MRI pattern recognition in multiple sclerosis normal-appearing brain areas

Affiliations

MRI pattern recognition in multiple sclerosis normal-appearing brain areas

Martin Weygandt et al. PLoS One. 2011.

Abstract

Objective: Here, we use pattern-classification to investigate diagnostic information for multiple sclerosis (MS; relapsing-remitting type) in lesioned areas, areas of normal-appearing grey matter (NAGM), and normal-appearing white matter (NAWM) as measured by standard MR techniques.

Methods: A lesion mapping was carried out by an experienced neurologist for Turbo Inversion Recovery Magnitude (TIRM) images of individual subjects. Combining this mapping with templates from a neuroanatomic atlas, the TIRM images were segmented into three areas of homogenous tissue types (Lesions, NAGM, and NAWM) after spatial standardization. For each area, a linear Support Vector Machine algorithm was used in multiple local classification analyses to determine the diagnostic accuracy in separating MS patients from healthy controls based on voxel tissue intensity patterns extracted from small spherical subregions of these larger areas. To control for covariates, we also excluded group-specific biases in deformation fields as a potential source of information.

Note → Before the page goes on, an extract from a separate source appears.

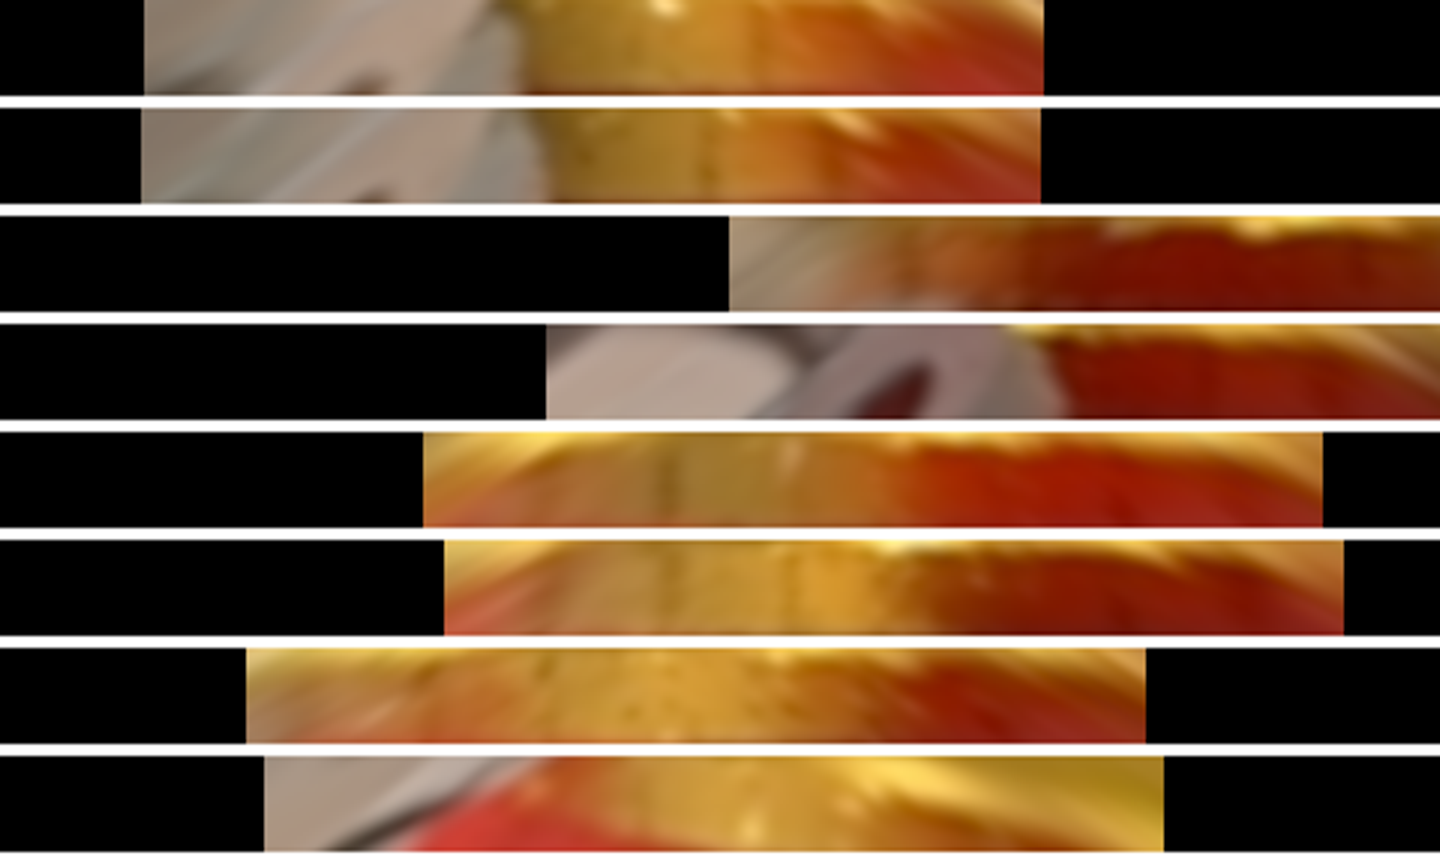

Results: Among regions containing lesions a posterior parietal WM area was maximally informative about the clinical status (96% accuracy, p<10(-13)). Cerebellar regions were maximally informative among NAGM areas (84% accuracy, p<10(-7)). A posterior brain region was maximally informative among NAWM areas (91% accuracy, p<10(-10)).

Interpretation: We identified regions indicating MS in lesioned, but also NAGM, and NAWM areas. This complements the current perception that standard MR techniques mainly capture macroscopic tissue variations due to focal lesion processes. Compared to current diagnostic guidelines for MS that define areas of diagnostic information with moderate spatial specificity, we identified hotspots of MS associated tissue alterations with high specificity defined on a millimeter scale.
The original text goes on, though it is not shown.